The reason for work is traveling alone in Taipei, with no purpose, stop and go.
When I first arrived in Taipei, I took the airport express train from Taoyuan to the urban area. I bought a transportation card, which allows me to use other means of transportation except the high-speed rail, which is convenient for traveling in the next few days. Since the hotel is in Ximending, I just strolled around here that day. The night market here is bustling, and it’s no different from shopping in second- and third-tier cities.

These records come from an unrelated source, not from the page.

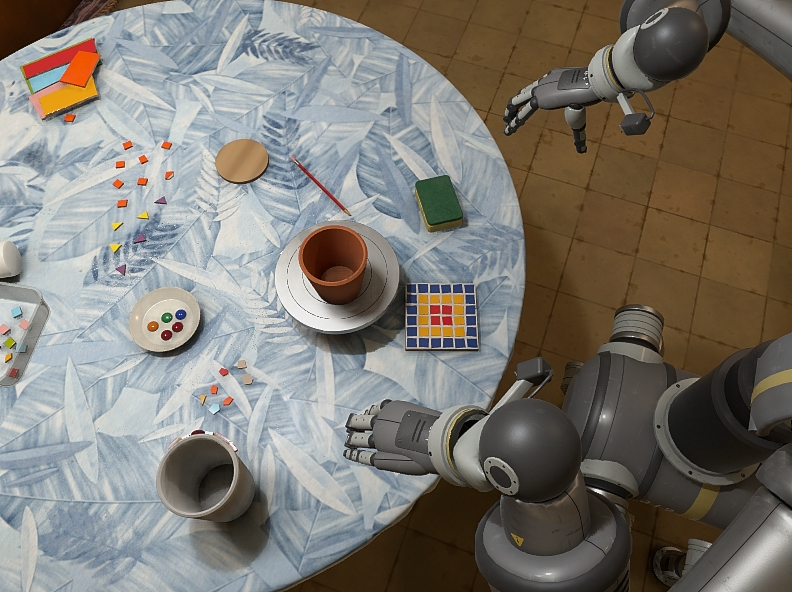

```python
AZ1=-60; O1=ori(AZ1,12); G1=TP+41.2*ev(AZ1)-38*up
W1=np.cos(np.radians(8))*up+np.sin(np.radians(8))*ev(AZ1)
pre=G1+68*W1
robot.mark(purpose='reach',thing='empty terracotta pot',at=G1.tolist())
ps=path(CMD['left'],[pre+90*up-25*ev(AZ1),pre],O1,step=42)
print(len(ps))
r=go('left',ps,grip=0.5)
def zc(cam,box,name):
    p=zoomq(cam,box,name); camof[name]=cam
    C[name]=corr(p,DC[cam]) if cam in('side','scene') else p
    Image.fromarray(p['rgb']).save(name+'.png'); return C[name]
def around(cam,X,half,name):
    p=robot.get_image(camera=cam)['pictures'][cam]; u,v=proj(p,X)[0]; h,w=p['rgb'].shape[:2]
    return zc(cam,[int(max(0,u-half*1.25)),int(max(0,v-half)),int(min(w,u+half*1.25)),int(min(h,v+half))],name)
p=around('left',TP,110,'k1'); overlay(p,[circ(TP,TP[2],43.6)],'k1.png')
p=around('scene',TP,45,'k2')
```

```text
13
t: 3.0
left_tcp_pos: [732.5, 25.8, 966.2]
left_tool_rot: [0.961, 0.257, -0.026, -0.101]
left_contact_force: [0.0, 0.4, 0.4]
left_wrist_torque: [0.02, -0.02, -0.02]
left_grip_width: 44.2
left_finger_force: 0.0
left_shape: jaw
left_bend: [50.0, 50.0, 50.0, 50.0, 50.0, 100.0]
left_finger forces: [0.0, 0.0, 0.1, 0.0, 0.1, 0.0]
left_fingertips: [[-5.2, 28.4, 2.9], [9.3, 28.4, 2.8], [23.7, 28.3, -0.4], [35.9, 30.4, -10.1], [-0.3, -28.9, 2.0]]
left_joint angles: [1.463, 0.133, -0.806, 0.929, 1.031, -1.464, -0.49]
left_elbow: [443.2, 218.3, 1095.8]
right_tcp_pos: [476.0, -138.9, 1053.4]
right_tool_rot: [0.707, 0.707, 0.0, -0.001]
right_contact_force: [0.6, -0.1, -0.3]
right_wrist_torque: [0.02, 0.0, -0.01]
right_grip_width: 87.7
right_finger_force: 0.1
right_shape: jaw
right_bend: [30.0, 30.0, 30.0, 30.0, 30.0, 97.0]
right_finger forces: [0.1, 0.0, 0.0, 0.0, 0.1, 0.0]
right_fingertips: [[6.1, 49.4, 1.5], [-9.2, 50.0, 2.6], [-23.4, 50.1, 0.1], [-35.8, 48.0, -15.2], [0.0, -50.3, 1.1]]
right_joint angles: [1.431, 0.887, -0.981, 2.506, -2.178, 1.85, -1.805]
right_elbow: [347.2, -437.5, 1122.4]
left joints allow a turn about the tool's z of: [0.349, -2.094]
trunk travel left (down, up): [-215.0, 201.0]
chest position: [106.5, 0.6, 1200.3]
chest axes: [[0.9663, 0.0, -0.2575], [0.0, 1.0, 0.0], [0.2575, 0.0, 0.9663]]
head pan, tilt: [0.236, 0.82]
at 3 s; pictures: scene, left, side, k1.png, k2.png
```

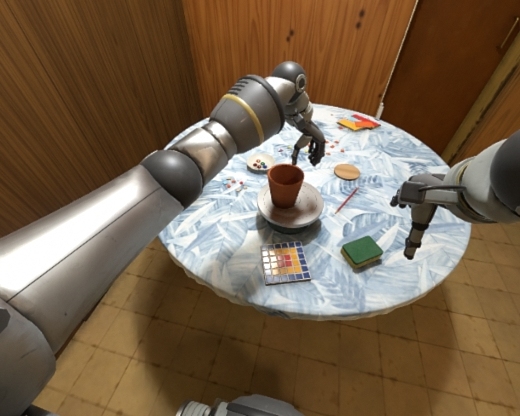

Brown sugar milk tea can be seen everywhere in Ximending, and the famous lo-mei shop has to wait in line, but the taste is actually very ordinary. Highly recommend the bitter gourd juice, very tasty. A Westerner without hands performed the chain-breaking technique. The performer yelled hoarsely. It was already summer in Taipei in late April, and he was sweating profusely every time he moved. Ximen Red House is nearby, which is actually a shop selling cultural and creative products. I bought two small things and finished shopping in ten minutes. Turn to the side road and walk casually, messy wires, old buildings, and pavements with half-closed doors, it feels like walking in a small town in Southeast Asia. I got into a restaurant with a relatively large appearance for dinner, cold fish skin and fish ball soup, which were unexpectedly delicious. The boss heard that I was a tourist, and besides asking me if the food was delicious, he also sighed.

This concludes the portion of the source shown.